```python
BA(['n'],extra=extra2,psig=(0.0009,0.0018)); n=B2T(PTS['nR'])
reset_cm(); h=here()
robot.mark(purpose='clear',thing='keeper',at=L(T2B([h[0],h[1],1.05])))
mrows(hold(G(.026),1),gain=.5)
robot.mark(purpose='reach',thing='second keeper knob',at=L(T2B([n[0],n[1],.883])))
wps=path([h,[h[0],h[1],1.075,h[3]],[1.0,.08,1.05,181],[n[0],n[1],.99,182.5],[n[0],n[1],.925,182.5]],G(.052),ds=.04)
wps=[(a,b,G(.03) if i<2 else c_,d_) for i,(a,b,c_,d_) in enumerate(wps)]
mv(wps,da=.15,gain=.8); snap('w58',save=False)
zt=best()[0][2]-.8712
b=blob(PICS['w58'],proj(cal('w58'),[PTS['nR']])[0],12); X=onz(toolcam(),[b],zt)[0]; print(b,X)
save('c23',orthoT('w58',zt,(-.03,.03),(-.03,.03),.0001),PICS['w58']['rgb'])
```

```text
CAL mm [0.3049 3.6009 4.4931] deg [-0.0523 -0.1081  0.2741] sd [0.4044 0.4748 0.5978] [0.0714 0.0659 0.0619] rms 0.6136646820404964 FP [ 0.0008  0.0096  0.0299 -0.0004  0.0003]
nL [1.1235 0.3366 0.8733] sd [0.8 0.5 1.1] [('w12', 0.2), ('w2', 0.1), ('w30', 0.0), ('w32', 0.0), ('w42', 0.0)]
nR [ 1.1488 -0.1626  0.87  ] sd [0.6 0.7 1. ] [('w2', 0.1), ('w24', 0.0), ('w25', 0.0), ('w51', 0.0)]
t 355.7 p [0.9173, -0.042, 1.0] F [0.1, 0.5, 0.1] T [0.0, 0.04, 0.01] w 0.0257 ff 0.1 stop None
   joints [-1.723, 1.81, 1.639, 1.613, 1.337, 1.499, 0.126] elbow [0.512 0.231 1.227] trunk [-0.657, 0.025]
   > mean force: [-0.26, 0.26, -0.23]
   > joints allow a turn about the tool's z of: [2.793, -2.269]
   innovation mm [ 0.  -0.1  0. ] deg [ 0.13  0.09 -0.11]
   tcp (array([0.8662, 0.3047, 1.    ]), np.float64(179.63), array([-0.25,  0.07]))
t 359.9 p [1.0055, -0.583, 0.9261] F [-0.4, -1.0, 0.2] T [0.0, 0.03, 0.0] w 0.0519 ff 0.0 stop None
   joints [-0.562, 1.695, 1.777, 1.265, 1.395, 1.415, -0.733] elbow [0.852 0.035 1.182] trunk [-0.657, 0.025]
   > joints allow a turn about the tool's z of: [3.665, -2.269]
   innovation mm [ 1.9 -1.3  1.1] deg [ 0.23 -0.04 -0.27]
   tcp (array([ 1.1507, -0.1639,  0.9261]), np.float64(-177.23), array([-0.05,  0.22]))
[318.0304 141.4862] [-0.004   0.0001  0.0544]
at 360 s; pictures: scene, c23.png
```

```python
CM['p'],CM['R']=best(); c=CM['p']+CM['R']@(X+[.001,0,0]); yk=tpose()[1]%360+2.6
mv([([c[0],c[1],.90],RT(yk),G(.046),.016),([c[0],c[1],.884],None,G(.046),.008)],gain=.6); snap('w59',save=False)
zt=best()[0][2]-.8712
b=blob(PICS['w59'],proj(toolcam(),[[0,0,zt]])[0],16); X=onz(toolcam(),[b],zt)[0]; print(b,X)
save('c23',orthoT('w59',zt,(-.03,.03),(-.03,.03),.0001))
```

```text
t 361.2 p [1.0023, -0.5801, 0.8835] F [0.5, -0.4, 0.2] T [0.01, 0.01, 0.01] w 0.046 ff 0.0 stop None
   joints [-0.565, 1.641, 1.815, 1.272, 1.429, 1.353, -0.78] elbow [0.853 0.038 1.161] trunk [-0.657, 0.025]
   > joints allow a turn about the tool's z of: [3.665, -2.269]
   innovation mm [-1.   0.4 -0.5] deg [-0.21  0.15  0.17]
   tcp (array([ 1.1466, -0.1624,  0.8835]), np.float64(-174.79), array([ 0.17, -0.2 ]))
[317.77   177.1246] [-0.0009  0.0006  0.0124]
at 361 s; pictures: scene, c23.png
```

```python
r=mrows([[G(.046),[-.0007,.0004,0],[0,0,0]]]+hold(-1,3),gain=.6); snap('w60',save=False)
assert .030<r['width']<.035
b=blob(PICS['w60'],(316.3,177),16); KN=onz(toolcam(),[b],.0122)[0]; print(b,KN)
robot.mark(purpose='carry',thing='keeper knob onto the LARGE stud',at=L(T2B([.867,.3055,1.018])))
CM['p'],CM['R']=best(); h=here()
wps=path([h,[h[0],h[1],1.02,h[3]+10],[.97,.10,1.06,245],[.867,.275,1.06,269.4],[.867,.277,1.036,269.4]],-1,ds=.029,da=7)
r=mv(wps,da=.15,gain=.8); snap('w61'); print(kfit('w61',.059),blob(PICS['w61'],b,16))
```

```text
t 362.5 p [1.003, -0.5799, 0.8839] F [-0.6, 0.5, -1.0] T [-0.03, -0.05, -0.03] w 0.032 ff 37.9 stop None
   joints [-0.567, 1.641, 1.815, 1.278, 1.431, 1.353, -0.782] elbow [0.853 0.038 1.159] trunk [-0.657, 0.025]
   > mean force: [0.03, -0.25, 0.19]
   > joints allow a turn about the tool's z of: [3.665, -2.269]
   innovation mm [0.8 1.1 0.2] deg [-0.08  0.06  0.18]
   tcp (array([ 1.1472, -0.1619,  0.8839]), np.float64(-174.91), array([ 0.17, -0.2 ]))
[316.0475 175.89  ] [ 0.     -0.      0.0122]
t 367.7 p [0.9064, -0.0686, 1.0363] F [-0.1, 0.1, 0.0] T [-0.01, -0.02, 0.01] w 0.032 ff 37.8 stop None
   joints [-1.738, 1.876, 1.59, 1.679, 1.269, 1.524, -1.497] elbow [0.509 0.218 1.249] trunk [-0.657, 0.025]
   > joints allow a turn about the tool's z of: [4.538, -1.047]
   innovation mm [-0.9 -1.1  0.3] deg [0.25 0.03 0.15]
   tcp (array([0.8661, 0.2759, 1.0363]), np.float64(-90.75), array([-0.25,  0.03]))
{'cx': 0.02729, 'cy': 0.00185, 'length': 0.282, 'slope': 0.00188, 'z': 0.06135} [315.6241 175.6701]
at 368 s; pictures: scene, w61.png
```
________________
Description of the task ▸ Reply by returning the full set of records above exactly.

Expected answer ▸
```python
BA(['n'],extra=extra2,psig=(0.0009,0.0018)); n=B2T(PTS['nR'])
reset_cm(); h=here()
robot.mark(purpose='clear',thing='keeper',at=L(T2B([h[0],h[1],1.05])))
mrows(hold(G(.026),1),gain=.5)
robot.mark(purpose='reach',thing='second keeper knob',at=L(T2B([n[0],n[1],.883])))
wps=path([h,[h[0],h[1],1.075,h[3]],[1.0,.08,1.05,181],[n[0],n[1],.99,182.5],[n[0],n[1],.925,182.5]],G(.052),ds=.04)
wps=[(a,b,G(.03) if i<2 else c_,d_) for i,(a,b,c_,d_) in enumerate(wps)]
mv(wps,da=.15,gain=.8); snap('w58',save=False)
zt=best()[0][2]-.8712
b=blob(PICS['w58'],proj(cal('w58'),[PTS['nR']])[0],12); X=onz(toolcam(),[b],zt)[0]; print(b,X)
save('c23',orthoT('w58',zt,(-.03,.03),(-.03,.03),.0001),PICS['w58']['rgb'])
```

```text
CAL mm [0.3049 3.6009 4.4931] deg [-0.0523 -0.1081  0.2741] sd [0.4044 0.4748 0.5978] [0.0714 0.0659 0.0619] rms 0.6136646820404964 FP [ 0.0008  0.0096  0.0299 -0.0004  0.0003]
nL [1.1235 0.3366 0.8733] sd [0.8 0.5 1.1] [('w12', 0.2), ('w2', 0.1), ('w30', 0.0), ('w32', 0.0), ('w42', 0.0)]
nR [ 1.1488 -0.1626  0.87  ] sd [0.6 0.7 1. ] [('w2', 0.1), ('w24', 0.0), ('w25', 0.0), ('w51', 0.0)]
t 355.7 p [0.9173, -0.042, 1.0] F [0.1, 0.5, 0.1] T [0.0, 0.04, 0.01] w 0.0257 ff 0.1 stop None
   joints [-1.723, 1.81, 1.639, 1.613, 1.337, 1.499, 0.126] elbow [0.512 0.231 1.227] trunk [-0.657, 0.025]
   > mean force: [-0.26, 0.26, -0.23]
   > joints allow a turn about the tool's z of: [2.793, -2.269]
   innovation mm [ 0.  -0.1  0. ] deg [ 0.13  0.09 -0.11]
   tcp (array([0.8662, 0.3047, 1.    ]), np.float64(179.63), array([-0.25,  0.07]))
t 359.9 p [1.0055, -0.583, 0.9261] F [-0.4, -1.0, 0.2] T [0.0, 0.03, 0.0] w 0.0519 ff 0.0 stop None
   joints [-0.562, 1.695, 1.777, 1.265, 1.395, 1.415, -0.733] elbow [0.852 0.035 1.182] trunk [-0.657, 0.025]
   > joints allow a turn about the tool's z of: [3.665, -2.269]
   innovation mm [ 1.9 -1.3  1.1] deg [ 0.23 -0.04 -0.27]
   tcp (array([ 1.1507, -0.1639,  0.9261]), np.float64(-177.23), array([-0.05,  0.22]))
[318.0304 141.4862] [-0.004   0.0001  0.0544]
at 360 s; pictures: scene, c23.png
```

```python
CM['p'],CM['R']=best(); c=CM['p']+CM['R']@(X+[.001,0,0]); yk=tpose()[1]%360+2.6
mv([([c[0],c[1],.90],RT(yk),G(.046),.016),([c[0],c[1],.884],None,G(.046),.008)],gain=.6); snap('w59',save=False)
zt=best()[0][2]-.8712
b=blob(PICS['w59'],proj(toolcam(),[[0,0,zt]])[0],16); X=onz(toolcam(),[b],zt)[0]; print(b,X)
save('c23',orthoT('w59',zt,(-.03,.03),(-.03,.03),.0001))
```

```text
t 361.2 p [1.0023, -0.5801, 0.8835] F [0.5, -0.4, 0.2] T [0.01, 0.01, 0.01] w 0.046 ff 0.0 stop None
   joints [-0.565, 1.641, 1.815, 1.272, 1.429, 1.353, -0.78] elbow [0.853 0.038 1.161] trunk [-0.657, 0.025]
   > joints allow a turn about the tool's z of: [3.665, -2.269]
   innovation mm [-1.   0.4 -0.5] deg [-0.21  0.15  0.17]
   tcp (array([ 1.1466, -0.1624,  0.8835]), np.float64(-174.79), array([ 0.17, -0.2 ]))
[317.77   177.1246] [-0.0009  0.0006  0.0124]
at 361 s; pictures: scene, c23.png
```

```python
r=mrows([[G(.046),[-.0007,.0004,0],[0,0,0]]]+hold(-1,3),gain=.6); snap('w60',save=False)
assert .030<r['width']<.035
b=blob(PICS['w60'],(316.3,177),16); KN=onz(toolcam(),[b],.0122)[0]; print(b,KN)
robot.mark(purpose='carry',thing='keeper knob onto the LARGE stud',at=L(T2B([.867,.3055,1.018])))
CM['p'],CM['R']=best(); h=here()
wps=path([h,[h[0],h[1],1.02,h[3]+10],[.97,.10,1.06,245],[.867,.275,1.06,269.4],[.867,.277,1.036,269.4]],-1,ds=.029,da=7)
r=mv(wps,da=.15,gain=.8); snap('w61'); print(kfit('w61',.059),blob(PICS['w61'],b,16))
```

```text
t 362.5 p [1.003, -0.5799, 0.8839] F [-0.6, 0.5, -1.0] T [-0.03, -0.05, -0.03] w 0.032 ff 37.9 stop None
   joints [-0.567, 1.641, 1.815, 1.278, 1.431, 1.353, -0.782] elbow [0.853 0.038 1.159] trunk [-0.657, 0.025]
   > mean force: [0.03, -0.25, 0.19]
   > joints allow a turn about the tool's z of: [3.665, -2.269]
   innovation mm [0.8 1.1 0.2] deg [-0.08  0.06  0.18]
   tcp (array([ 1.1472, -0.1619,  0.8839]), np.float64(-174.91), array([ 0.17, -0.2 ]))
[316.0475 175.89  ] [ 0.     -0.      0.0122]
t 367.7 p [0.9064, -0.0686, 1.0363] F [-0.1, 0.1, 0.0] T [-0.01, -0.02, 0.01] w 0.032 ff 37.8 stop None
   joints [-1.738, 1.876, 1.59, 1.679, 1.269, 1.524, -1.497] elbow [0.509 0.218 1.249] trunk [-0.657, 0.025]
   > joints allow a turn about the tool's z of: [4.538, -1.047]
   innovation mm [-0.9 -1.1  0.3] deg [0.25 0.03 0.15]
   tcp (array([0.8661, 0.2759, 1.0363]), np.float64(-90.75), array([-0.25,  0.03]))
{'cx': 0.02729, 'cy': 0.00185, 'length': 0.282, 'slope': 0.00188, 'z': 0.06135} [315.6241 175.6701]
at 368 s; pictures: scene, w61.png
```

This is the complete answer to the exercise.